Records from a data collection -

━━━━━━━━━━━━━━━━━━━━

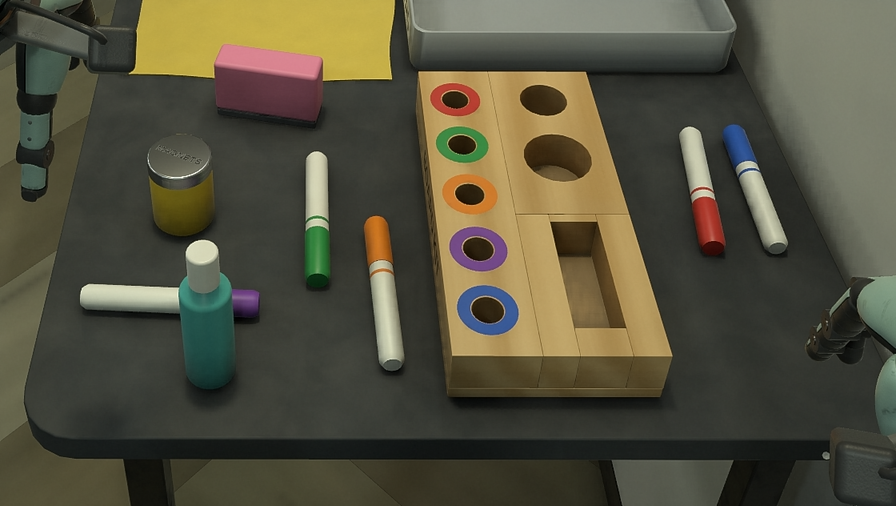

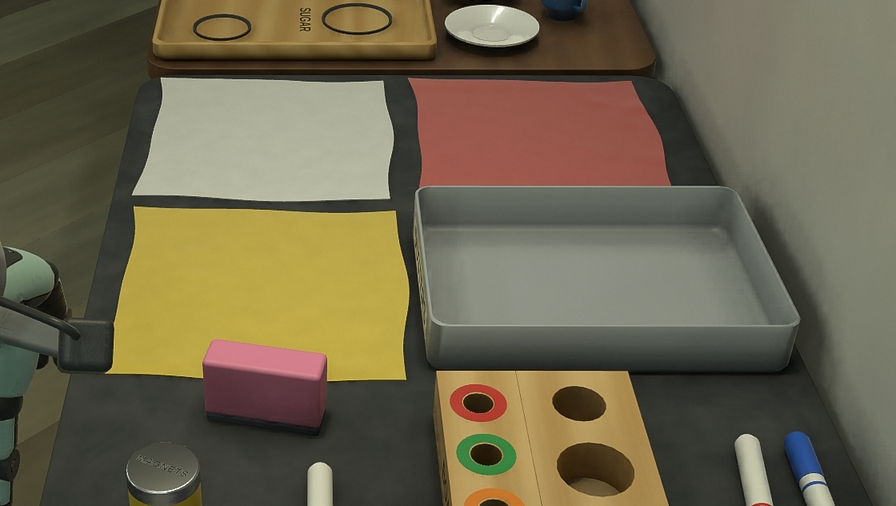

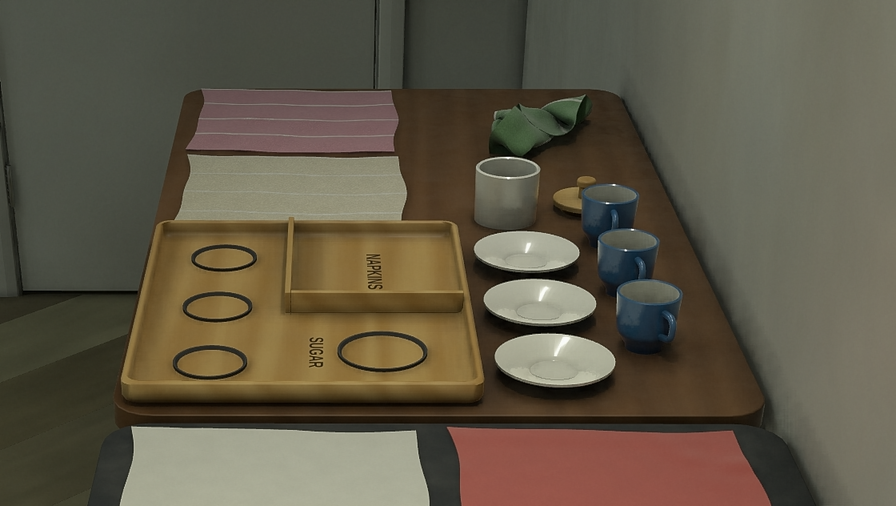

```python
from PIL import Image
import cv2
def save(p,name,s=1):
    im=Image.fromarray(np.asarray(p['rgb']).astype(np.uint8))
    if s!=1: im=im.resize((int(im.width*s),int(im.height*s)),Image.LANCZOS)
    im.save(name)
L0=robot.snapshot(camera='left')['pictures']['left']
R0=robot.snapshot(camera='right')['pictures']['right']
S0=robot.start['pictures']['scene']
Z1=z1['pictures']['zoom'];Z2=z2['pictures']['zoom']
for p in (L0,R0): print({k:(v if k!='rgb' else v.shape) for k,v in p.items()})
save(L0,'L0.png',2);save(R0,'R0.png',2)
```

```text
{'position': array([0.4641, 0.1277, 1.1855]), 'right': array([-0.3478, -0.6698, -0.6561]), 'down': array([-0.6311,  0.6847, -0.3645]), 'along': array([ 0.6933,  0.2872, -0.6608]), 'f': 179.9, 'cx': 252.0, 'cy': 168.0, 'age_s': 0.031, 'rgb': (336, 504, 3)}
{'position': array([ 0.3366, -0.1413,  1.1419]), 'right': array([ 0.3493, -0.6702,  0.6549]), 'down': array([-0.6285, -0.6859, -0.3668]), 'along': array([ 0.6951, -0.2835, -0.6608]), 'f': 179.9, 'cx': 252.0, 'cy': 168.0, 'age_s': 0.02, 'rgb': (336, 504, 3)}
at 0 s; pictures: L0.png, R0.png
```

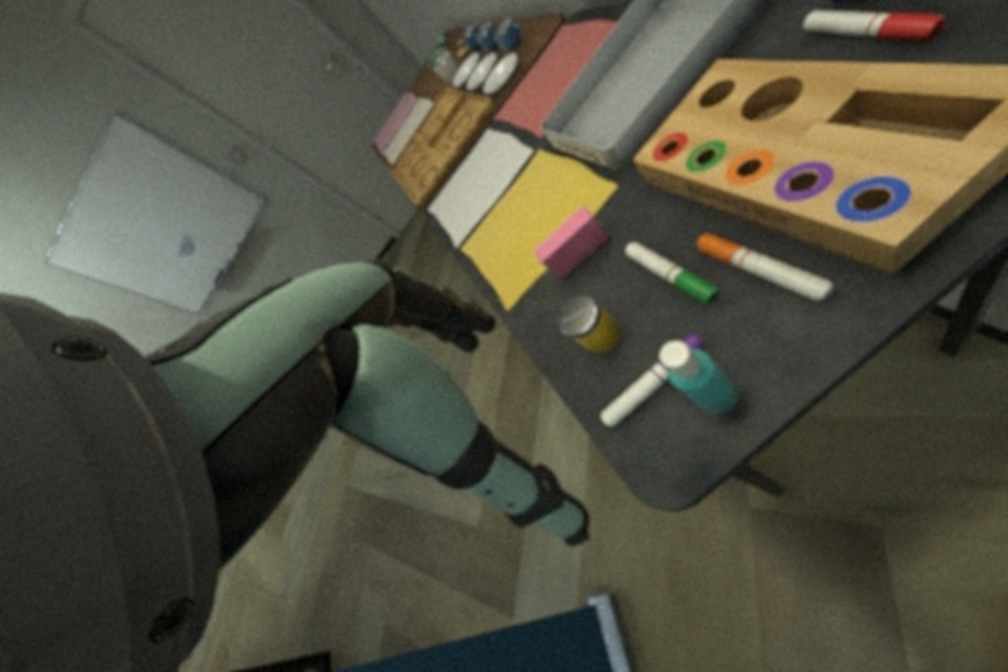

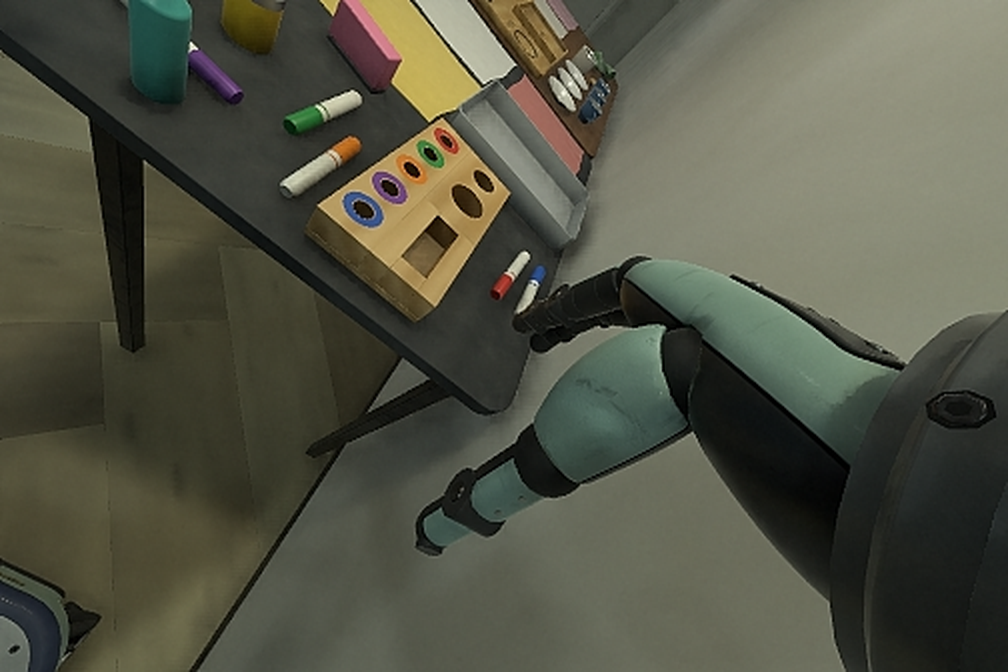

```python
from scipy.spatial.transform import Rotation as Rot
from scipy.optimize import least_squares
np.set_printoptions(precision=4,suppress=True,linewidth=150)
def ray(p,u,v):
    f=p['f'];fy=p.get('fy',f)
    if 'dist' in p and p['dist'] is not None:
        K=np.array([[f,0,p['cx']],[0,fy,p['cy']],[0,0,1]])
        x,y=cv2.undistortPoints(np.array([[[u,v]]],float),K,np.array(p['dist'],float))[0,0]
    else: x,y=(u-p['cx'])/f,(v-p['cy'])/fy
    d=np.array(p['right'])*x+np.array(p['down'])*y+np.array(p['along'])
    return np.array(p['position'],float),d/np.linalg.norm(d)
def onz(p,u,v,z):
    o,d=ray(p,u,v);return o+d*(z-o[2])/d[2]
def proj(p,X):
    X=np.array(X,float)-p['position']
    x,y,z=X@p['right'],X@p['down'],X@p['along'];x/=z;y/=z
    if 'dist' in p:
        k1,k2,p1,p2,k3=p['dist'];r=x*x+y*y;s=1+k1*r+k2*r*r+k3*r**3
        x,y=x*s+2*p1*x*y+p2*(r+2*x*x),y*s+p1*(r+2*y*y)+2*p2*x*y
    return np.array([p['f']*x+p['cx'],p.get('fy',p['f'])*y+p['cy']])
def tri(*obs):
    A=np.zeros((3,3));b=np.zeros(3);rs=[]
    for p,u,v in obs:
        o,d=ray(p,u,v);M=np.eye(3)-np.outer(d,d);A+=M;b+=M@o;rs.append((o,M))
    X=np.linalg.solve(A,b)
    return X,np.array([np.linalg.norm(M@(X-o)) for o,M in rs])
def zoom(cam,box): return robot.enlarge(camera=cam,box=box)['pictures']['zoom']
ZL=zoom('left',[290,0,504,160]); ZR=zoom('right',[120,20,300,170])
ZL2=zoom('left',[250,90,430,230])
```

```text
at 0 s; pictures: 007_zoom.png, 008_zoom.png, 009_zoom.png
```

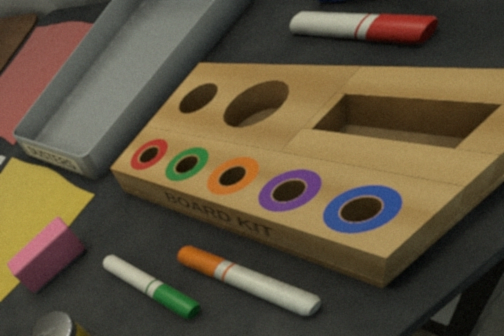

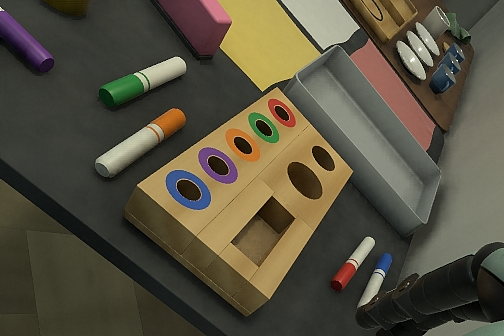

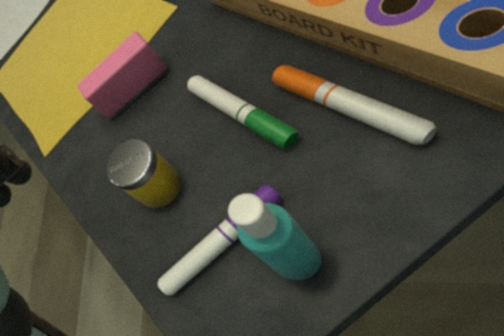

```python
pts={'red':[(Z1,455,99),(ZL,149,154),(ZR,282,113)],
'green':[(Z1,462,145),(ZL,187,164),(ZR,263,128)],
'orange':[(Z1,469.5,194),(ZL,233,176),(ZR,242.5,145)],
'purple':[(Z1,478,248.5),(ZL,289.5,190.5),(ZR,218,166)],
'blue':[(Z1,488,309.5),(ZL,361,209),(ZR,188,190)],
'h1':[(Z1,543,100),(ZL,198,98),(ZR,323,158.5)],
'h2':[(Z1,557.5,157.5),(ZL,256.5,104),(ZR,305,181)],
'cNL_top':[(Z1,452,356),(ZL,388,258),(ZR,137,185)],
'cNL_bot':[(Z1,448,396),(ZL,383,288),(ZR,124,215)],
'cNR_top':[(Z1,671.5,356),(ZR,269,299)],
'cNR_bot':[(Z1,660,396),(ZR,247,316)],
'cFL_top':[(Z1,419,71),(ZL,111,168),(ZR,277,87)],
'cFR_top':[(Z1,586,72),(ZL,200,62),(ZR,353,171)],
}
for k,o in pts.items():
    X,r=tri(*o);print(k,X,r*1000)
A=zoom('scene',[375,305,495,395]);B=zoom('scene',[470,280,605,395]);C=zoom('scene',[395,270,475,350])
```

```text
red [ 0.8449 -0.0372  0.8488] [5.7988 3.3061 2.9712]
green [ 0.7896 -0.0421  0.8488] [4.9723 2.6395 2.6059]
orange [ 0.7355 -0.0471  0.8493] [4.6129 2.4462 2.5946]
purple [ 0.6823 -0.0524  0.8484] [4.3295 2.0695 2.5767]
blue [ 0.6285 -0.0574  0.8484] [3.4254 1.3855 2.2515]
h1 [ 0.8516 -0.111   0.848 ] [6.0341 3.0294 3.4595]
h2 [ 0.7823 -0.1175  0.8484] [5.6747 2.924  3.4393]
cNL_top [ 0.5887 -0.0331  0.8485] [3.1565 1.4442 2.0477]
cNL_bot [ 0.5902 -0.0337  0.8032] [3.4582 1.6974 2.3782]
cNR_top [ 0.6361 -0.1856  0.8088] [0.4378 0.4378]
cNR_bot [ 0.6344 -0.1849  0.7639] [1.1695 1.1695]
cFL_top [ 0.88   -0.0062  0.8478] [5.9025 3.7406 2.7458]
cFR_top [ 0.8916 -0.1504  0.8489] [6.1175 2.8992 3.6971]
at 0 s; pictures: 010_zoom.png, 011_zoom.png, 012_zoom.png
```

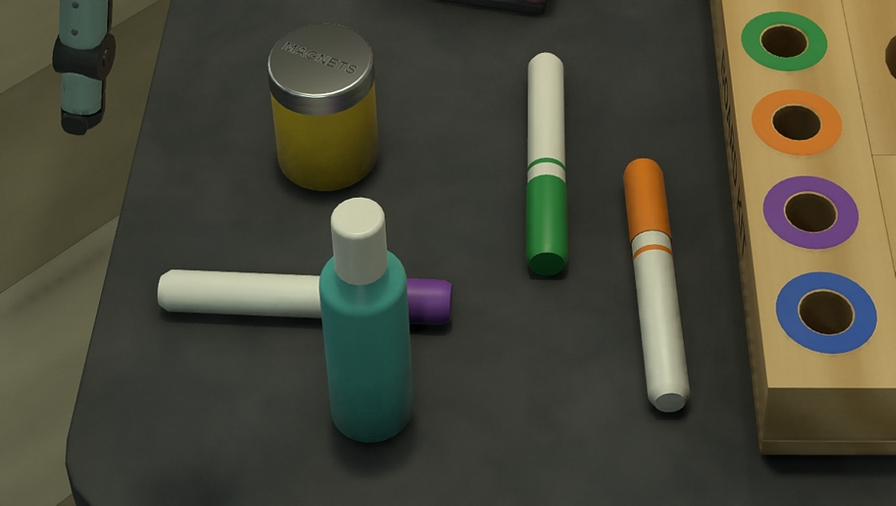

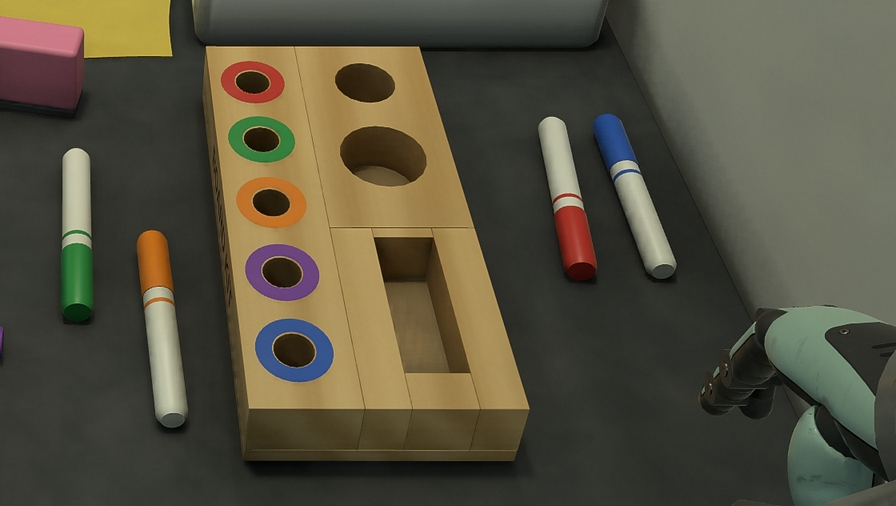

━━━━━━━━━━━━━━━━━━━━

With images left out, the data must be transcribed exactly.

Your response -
```python
from PIL import Image
import cv2
def save(p,name,s=1):
    im=Image.fromarray(np.asarray(p['rgb']).astype(np.uint8))
    if s!=1: im=im.resize((int(im.width*s),int(im.height*s)),Image.LANCZOS)
    im.save(name)
L0=robot.snapshot(camera='left')['pictures']['left']
R0=robot.snapshot(camera='right')['pictures']['right']
S0=robot.start['pictures']['scene']
Z1=z1['pictures']['zoom'];Z2=z2['pictures']['zoom']
for p in (L0,R0): print({k:(v if k!='rgb' else v.shape) for k,v in p.items()})
save(L0,'L0.png',2);save(R0,'R0.png',2)
```

```text
{'position': array([0.4641, 0.1277, 1.1855]), 'right': array([-0.3478, -0.6698, -0.6561]), 'down': array([-0.6311,  0.6847, -0.3645]), 'along': array([ 0.6933,  0.2872, -0.6608]), 'f': 179.9, 'cx': 252.0, 'cy': 168.0, 'age_s': 0.031, 'rgb': (336, 504, 3)}
{'position': array([ 0.3366, -0.1413,  1.1419]), 'right': array([ 0.3493, -0.6702,  0.6549]), 'down': array([-0.6285, -0.6859, -0.3668]), 'along': array([ 0.6951, -0.2835, -0.6608]), 'f': 179.9, 'cx': 252.0, 'cy': 168.0, 'age_s': 0.02, 'rgb': (336, 504, 3)}
at 0 s; pictures: L0.png, R0.png
```



```python
from scipy.spatial.transform import Rotation as Rot
from scipy.optimize import least_squares
np.set_printoptions(precision=4,suppress=True,linewidth=150)
def ray(p,u,v):
    f=p['f'];fy=p.get('fy',f)
    if 'dist' in p and p['dist'] is not None:
        K=np.array([[f,0,p['cx']],[0,fy,p['cy']],[0,0,1]])
        x,y=cv2.undistortPoints(np.array([[[u,v]]],float),K,np.array(p['dist'],float))[0,0]
    else: x,y=(u-p['cx'])/f,(v-p['cy'])/fy
    d=np.array(p['right'])*x+np.array(p['down'])*y+np.array(p['along'])
    return np.array(p['position'],float),d/np.linalg.norm(d)
def onz(p,u,v,z):
    o,d=ray(p,u,v);return o+d*(z-o[2])/d[2]
def proj(p,X):
    X=np.array(X,float)-p['position']
    x,y,z=X@p['right'],X@p['down'],X@p['along'];x/=z;y/=z
    if 'dist' in p:
        k1,k2,p1,p2,k3=p['dist'];r=x*x+y*y;s=1+k1*r+k2*r*r+k3*r**3
        x,y=x*s+2*p1*x*y+p2*(r+2*x*x),y*s+p1*(r+2*y*y)+2*p2*x*y
    return np.array([p['f']*x+p['cx'],p.get('fy',p['f'])*y+p['cy']])
def tri(*obs):
    A=np.zeros((3,3));b=np.zeros(3);rs=[]
    for p,u,v in obs:
        o,d=ray(p,u,v);M=np.eye(3)-np.outer(d,d);A+=M;b+=M@o;rs.append((o,M))
    X=np.linalg.solve(A,b)
    return X,np.array([np.linalg.norm(M@(X-o)) for o,M in rs])
def zoom(cam,box): return robot.enlarge(camera=cam,box=box)['pictures']['zoom']
ZL=zoom('left',[290,0,504,160]); ZR=zoom('right',[120,20,300,170])
ZL2=zoom('left',[250,90,430,230])
```

```text
at 0 s; pictures: 007_zoom.png, 008_zoom.png, 009_zoom.png
```




```python
pts={'red':[(Z1,455,99),(ZL,149,154),(ZR,282,113)],
'green':[(Z1,462,145),(ZL,187,164),(ZR,263,128)],
'orange':[(Z1,469.5,194),(ZL,233,176),(ZR,242.5,145)],
'purple':[(Z1,478,248.5),(ZL,289.5,190.5),(ZR,218,166)],
'blue':[(Z1,488,309.5),(ZL,361,209),(ZR,188,190)],
'h1':[(Z1,543,100),(ZL,198,98),(ZR,323,158.5)],
'h2':[(Z1,557.5,157.5),(ZL,256.5,104),(ZR,305,181)],
'cNL_top':[(Z1,452,356),(ZL,388,258),(ZR,137,185)],
'cNL_bot':[(Z1,448,396),(ZL,383,288),(ZR,124,215)],
'cNR_top':[(Z1,671.5,356),(ZR,269,299)],
'cNR_bot':[(Z1,660,396),(ZR,247,316)],
'cFL_top':[(Z1,419,71),(ZL,111,168),(ZR,277,87)],
'cFR_top':[(Z1,586,72),(ZL,200,62),(ZR,353,171)],
}
for k,o in pts.items():
    X,r=tri(*o);print(k,X,r*1000)
A=zoom('scene',[375,305,495,395]);B=zoom('scene',[470,280,605,395]);C=zoom('scene',[395,270,475,350])
```

```text
red [ 0.8449 -0.0372  0.8488] [5.7988 3.3061 2.9712]
green [ 0.7896 -0.0421  0.8488] [4.9723 2.6395 2.6059]
orange [ 0.7355 -0.0471  0.8493] [4.6129 2.4462 2.5946]
purple [ 0.6823 -0.0524  0.8484] [4.3295 2.0695 2.5767]
blue [ 0.6285 -0.0574  0.8484] [3.4254 1.3855 2.2515]
h1 [ 0.8516 -0.111   0.848 ] [6.0341 3.0294 3.4595]
h2 [ 0.7823 -0.1175  0.8484] [5.6747 2.924  3.4393]
cNL_top [ 0.5887 -0.0331  0.8485] [3.1565 1.4442 2.0477]
cNL_bot [ 0.5902 -0.0337  0.8032] [3.4582 1.6974 2.3782]
cNR_top [ 0.6361 -0.1856  0.8088] [0.4378 0.4378]
cNR_bot [ 0.6344 -0.1849  0.7639] [1.1695 1.1695]
cFL_top [ 0.88   -0.0062  0.8478] [5.9025 3.7406 2.7458]
cFR_top [ 0.8916 -0.1504  0.8489] [6.1175 2.8992 3.6971]
at 0 s; pictures: 010_zoom.png, 011_zoom.png, 012_zoom.png
```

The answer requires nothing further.